この村には色々な人が移住してきている。俺の後を追うようにやってきた王国の住民や、ラビット族、仁さんを慕う忍者の生き残りの人達、エルフの国からも近いためかエルフ族。そして母さんが元々がアスガルド国の王妃という事もあり魔族ことソロモン族の人達も一緒に暮らしている。
しかも何故か、俺が村長みたいになってしまっているし…。
村といってもそれなりに大きくて、設備もしっかりしている…。人が増えれば街と言ってもいいくらいの良い所だった。
「ルイス君?これここでいいかな?」
「ああ!いいよ!後は俺がやっておくから」
この地域はすっかり雪景色…。白い美しい景色が目の前に広がっている。俺はストーブの火元にする薪を斧で割っている。横でミランダが薪を置いてくれたりと手伝ってくれている。
「それにしても寒いね…。」
「本当だなぁ~」
今日は冷え込んでて寒い…。外の水が凍っているし、耳たぶも赤くなってジリジリして痛い…。
厚着をしているが、中まで冷えてくるほどの寒さだ。
「そういえば、最近、森の中でビッグベアがでたんだって…。冬って冬眠してるはずなのに見掛けたって…」
「らしいね。昔、何人もビッグベアにやられたんだっけ?冬に冬眠しない熊ってやばいな…」
「まぁ、ルイス君ならイチコロでしょ?」
ミランダは 手手のひらを口に近づけながら 、はぁーはぁーと暖かい息をかける。手が冷たいのだろう…。

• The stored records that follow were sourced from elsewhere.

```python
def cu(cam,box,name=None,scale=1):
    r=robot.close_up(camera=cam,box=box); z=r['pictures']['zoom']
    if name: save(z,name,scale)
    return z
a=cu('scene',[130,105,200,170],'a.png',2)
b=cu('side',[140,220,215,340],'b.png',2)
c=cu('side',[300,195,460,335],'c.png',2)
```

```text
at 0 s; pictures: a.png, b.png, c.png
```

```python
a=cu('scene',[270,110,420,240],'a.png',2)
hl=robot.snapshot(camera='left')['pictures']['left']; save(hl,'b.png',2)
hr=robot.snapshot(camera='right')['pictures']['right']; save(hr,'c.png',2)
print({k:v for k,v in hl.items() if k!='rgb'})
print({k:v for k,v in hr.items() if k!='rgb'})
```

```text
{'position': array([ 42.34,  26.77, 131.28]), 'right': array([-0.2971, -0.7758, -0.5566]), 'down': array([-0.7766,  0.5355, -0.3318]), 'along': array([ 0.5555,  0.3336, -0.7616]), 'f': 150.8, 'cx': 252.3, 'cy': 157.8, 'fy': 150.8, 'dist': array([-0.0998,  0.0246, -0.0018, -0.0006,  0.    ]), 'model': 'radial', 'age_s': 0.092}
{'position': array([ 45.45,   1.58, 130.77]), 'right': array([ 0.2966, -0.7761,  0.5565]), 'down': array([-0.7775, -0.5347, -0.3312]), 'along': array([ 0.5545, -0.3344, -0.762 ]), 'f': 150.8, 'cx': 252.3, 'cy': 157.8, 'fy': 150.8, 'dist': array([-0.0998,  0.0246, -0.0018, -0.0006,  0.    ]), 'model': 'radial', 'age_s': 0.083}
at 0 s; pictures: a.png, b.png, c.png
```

「そりゃ~そうかもしれないけど、やっぱり皆に危害あったら嫌だからね…。それよりも寒いの?」
「大丈夫!えへへ!!ルイス君はやっぱり優しい!」
そう言うとミランダは追い被さるように抱きついてくる。彼女の体温が体に伝わって暖かさを感じる…。
暫くする作業をしていると、シューが駆け寄ってくる。
「兄貴~!木材たくさん取ってきたぜー!」
「ありがとう!」
俺はシューに貸していた王様から貰った宝具の一つ。ストレージバッグをシューから手渡され木材を取り出す。シューのスキルはどんなものでも矢と同じく放てるスキルを持っているため簡単に木材を伐採できるらしい。
「ミランダさんも手伝っていたの?」
「うん!伐採お疲れ~!」
「うん!ありがとう!ミランダさん! えっとー僕も何かする事ある?!」
「うん~…。ルイス君?何かシューに出きるのある?」
シューは目を輝かせながら言うが…。
「うん~…。あるにはあるけどさ?とりあえずは…、疲れただろ?少しやすんでろよ?」
「ボクなら大丈夫だよ!兄貴の側にいれるんならなんでもするよ!」
シューの俺に対しての想いが1年前以上に強く感じる。それはクリステルもエアロも同じだった。まだ完全にお互いは過去の事を忘れたわけじゃないけど少しずつお互いを信頼しあって来ている。でもね?特にシューについてはやたらと攻めが強い…。
この村に来てから1ヶ月くらい経った時、初めてクリステルやシュー、エアロとも関係を持った。3人とも行為が終わった後のベッドのシーツについた血を眺めて泣いていた…。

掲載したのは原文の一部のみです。